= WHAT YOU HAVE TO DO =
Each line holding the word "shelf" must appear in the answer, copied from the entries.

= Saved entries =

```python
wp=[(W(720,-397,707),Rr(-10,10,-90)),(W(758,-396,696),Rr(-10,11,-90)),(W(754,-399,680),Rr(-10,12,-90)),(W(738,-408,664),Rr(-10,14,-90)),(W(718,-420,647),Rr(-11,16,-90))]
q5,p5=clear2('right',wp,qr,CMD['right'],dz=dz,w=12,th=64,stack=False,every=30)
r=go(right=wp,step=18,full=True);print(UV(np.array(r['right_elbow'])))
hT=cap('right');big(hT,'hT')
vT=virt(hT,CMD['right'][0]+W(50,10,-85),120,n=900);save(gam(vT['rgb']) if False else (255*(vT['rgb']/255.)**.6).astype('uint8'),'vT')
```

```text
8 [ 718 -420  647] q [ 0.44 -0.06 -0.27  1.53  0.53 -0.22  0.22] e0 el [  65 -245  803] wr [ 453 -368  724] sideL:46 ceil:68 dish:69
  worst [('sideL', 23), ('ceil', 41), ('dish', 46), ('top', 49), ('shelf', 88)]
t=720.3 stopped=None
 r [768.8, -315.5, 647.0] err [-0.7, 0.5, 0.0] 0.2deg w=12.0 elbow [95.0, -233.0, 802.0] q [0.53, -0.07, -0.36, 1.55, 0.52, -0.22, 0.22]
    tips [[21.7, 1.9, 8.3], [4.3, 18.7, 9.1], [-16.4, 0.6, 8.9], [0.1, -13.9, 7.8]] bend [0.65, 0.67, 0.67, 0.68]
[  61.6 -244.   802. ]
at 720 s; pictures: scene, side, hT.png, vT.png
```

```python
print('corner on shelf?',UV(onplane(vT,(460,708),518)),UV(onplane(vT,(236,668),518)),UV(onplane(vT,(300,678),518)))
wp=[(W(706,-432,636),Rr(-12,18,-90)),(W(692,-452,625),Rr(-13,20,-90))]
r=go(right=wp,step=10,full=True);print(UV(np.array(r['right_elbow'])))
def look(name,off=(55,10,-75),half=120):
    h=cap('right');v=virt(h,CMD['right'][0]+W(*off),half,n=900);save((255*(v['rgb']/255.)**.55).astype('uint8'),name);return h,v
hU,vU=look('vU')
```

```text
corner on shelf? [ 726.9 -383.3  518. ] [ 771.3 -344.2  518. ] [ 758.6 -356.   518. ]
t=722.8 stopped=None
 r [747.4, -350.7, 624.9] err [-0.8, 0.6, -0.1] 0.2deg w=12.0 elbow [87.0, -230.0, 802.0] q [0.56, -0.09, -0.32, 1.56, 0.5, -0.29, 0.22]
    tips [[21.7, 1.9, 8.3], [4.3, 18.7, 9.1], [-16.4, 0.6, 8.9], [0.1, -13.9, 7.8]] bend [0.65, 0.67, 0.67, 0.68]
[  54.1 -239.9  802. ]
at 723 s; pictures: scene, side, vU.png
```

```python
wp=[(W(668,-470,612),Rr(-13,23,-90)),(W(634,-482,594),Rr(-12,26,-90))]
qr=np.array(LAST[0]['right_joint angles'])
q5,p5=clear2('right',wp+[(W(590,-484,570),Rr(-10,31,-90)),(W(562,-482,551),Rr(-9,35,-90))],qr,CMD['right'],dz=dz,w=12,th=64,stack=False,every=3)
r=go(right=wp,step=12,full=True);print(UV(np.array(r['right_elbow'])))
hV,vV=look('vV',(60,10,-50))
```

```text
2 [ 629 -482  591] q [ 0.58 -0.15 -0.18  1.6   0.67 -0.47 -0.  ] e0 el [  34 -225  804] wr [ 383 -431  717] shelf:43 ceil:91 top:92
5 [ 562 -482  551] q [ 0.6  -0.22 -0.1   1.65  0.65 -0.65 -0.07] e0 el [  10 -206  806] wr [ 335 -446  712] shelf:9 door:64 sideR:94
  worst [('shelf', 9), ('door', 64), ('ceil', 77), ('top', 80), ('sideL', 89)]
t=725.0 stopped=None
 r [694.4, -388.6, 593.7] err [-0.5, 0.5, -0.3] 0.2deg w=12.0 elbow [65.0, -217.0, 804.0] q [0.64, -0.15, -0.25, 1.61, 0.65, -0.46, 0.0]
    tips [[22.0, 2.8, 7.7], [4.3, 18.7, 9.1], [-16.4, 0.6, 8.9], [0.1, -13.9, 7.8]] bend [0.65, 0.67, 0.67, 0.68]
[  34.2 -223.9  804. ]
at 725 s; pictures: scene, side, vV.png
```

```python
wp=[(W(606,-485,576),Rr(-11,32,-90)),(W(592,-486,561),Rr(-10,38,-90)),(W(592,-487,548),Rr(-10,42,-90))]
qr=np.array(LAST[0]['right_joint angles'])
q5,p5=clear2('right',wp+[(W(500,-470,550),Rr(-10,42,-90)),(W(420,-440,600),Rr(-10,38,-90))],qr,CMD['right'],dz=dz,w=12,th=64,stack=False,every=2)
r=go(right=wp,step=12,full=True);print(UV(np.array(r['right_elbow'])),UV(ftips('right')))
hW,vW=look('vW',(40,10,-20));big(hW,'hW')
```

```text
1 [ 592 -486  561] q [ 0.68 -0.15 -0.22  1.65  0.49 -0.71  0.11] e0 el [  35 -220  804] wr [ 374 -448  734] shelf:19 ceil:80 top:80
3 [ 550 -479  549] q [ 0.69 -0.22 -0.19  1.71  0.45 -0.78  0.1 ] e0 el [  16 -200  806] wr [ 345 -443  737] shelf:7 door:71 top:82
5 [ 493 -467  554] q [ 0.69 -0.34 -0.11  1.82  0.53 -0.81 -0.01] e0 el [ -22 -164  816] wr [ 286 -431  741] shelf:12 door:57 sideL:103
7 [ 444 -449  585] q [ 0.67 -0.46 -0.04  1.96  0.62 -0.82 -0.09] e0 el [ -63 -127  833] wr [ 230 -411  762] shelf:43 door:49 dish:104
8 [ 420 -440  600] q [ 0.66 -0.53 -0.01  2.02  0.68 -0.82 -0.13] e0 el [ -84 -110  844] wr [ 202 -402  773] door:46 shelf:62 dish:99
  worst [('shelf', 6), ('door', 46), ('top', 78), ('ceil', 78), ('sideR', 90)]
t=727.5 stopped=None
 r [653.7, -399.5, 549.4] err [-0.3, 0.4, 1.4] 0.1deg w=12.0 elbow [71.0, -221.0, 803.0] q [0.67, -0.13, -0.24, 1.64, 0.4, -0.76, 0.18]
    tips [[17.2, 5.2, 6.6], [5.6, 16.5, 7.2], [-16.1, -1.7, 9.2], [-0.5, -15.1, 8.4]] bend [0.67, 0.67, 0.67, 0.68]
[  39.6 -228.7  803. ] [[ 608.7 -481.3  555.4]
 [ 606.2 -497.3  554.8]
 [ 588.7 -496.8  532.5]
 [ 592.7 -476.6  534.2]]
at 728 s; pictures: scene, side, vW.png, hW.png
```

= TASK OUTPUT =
  worst [('sideL', 23), ('ceil', 41), ('dish', 46), ('top', 49), ('shelf', 88)]
print('corner on shelf?',UV(onplane(vT,(460,708),518)),UV(onplane(vT,(236,668),518)),UV(onplane(vT,(300,678),518)))
corner on shelf? [ 726.9 -383.3  518. ] [ 771.3 -344.2  518. ] [ 758.6 -356.   518. ]
2 [ 629 -482  591] q [ 0.58 -0.15 -0.18  1.6   0.67 -0.47 -0.  ] e0 el [  34 -225  804] wr [ 383 -431  717] shelf:43 ceil:91 top:92
5 [ 562 -482  551] q [ 0.6  -0.22 -0.1   1.65  0.65 -0.65 -0.07] e0 el [  10 -206  806] wr [ 335 -446  712] shelf:9 door:64 sideR:94
  worst [('shelf', 9), ('door', 64), ('ceil', 77), ('top', 80), ('sideL', 89)]
1 [ 592 -486  561] q [ 0.68 -0.15 -0.22  1.65  0.49 -0.71  0.11] e0 el [  35 -220  804] wr [ 374 -448  734] shelf:19 ceil:80 top:80
3 [ 550 -479  549] q [ 0.69 -0.22 -0.19  1.71  0.45 -0.78  0.1 ] e0 el [  16 -200  806] wr [ 345 -443  737] shelf:7 door:71 top:82
5 [ 493 -467  554] q [ 0.69 -0.34 -0.11  1.82  0.53 -0.81 -0.01] e0 el [ -22 -164  816] wr [ 286 -431  741] shelf:12 door:57 sideL:103
7 [ 444 -449  585] q [ 0.67 -0.46 -0.04  1.96  0.62 -0.82 -0.09] e0 el [ -63 -127  833] wr [ 230 -411  762] shelf:43 door:49 dish:104
8 [ 420 -440  600] q [ 0.66 -0.53 -0.01  2.02  0.68 -0.82 -0.13] e0 el [ -84 -110  844] wr [ 202 -402  773] door:46 shelf:62 dish:99
  worst [('shelf', 6), ('door', 46), ('top', 78), ('ceil', 78), ('sideR', 90)]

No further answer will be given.